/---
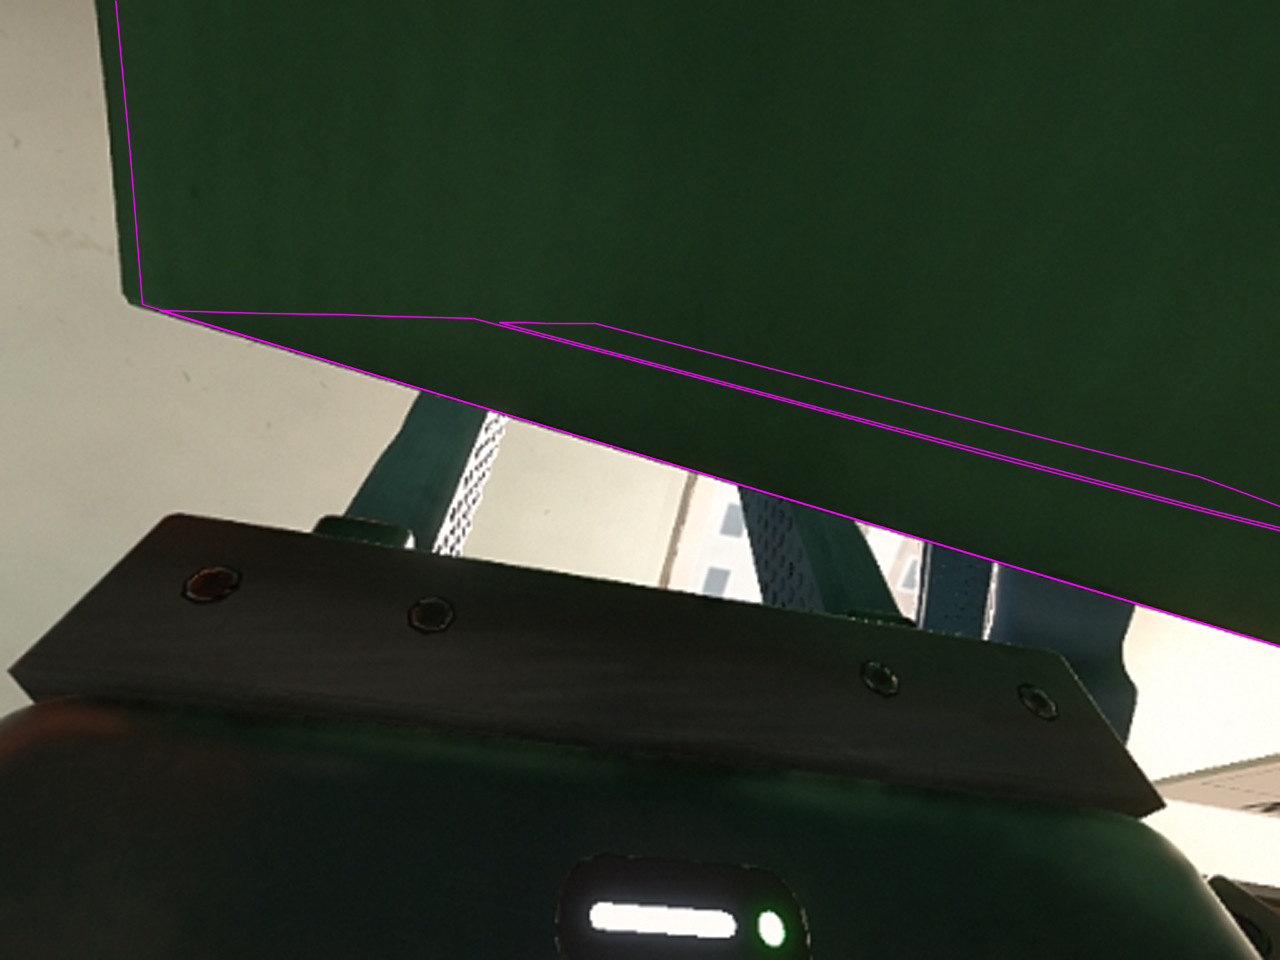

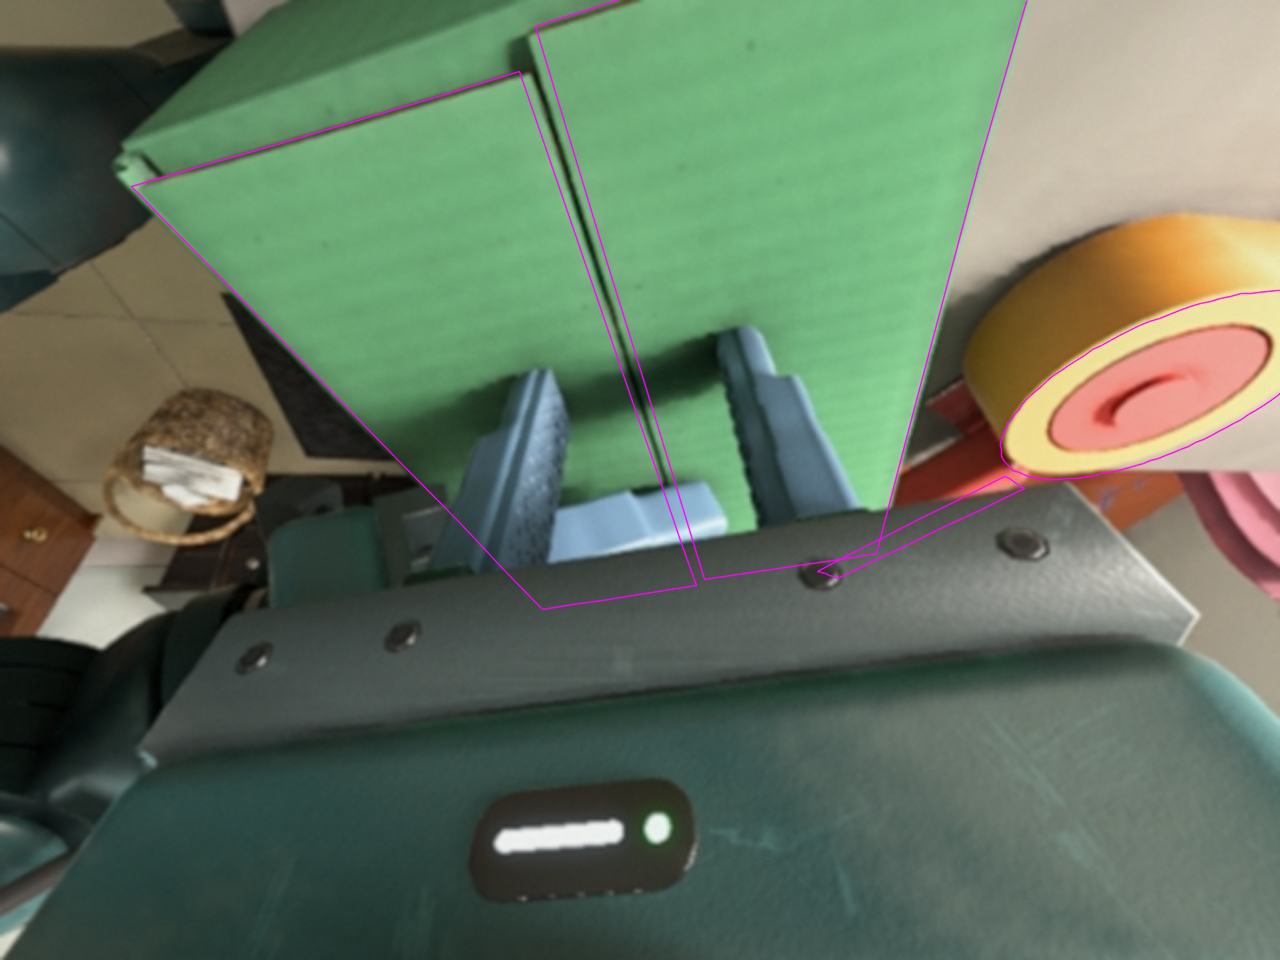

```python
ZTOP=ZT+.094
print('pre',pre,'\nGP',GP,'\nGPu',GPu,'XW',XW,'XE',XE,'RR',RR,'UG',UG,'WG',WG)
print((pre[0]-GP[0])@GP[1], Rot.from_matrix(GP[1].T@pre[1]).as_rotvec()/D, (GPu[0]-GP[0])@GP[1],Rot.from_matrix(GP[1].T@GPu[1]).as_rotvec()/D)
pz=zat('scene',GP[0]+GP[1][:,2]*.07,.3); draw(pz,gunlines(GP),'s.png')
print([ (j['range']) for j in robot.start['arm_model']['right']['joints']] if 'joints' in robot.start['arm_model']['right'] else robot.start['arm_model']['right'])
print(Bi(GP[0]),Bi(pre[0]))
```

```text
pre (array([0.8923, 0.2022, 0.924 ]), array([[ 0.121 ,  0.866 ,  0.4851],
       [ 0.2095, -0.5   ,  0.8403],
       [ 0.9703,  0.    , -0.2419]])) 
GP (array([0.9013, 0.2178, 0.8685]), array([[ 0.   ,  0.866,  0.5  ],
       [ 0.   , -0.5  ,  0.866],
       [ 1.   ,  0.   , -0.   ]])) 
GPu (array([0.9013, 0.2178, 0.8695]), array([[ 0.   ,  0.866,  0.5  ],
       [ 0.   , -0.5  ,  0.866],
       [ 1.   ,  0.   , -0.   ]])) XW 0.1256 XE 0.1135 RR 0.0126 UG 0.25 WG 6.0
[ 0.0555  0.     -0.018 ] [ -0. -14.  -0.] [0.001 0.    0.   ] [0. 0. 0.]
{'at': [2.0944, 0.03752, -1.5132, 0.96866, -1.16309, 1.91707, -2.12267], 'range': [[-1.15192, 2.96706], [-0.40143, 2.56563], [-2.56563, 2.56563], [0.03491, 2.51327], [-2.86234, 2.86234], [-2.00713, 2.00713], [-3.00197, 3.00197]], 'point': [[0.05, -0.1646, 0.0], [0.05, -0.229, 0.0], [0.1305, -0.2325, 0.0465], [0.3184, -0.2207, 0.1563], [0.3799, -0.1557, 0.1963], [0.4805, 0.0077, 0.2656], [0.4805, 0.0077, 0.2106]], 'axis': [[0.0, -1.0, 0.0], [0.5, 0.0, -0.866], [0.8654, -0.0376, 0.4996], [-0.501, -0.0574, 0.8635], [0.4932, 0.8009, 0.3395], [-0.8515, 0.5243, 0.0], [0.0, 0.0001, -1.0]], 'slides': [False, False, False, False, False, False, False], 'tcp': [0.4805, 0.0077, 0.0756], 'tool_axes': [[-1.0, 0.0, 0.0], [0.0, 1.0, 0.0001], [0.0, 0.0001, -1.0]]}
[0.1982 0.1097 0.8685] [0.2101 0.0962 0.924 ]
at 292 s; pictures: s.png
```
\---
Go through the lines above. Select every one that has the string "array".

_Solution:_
pre (array([0.8923, 0.2022, 0.924 ]), array([[ 0.121 ,  0.866 ,  0.4851],
GP (array([0.9013, 0.2178, 0.8685]), array([[ 0.   ,  0.866,  0.5  ],
GPu (array([0.9013, 0.2178, 0.8695]), array([[ 0.   ,  0.866,  0.5  ],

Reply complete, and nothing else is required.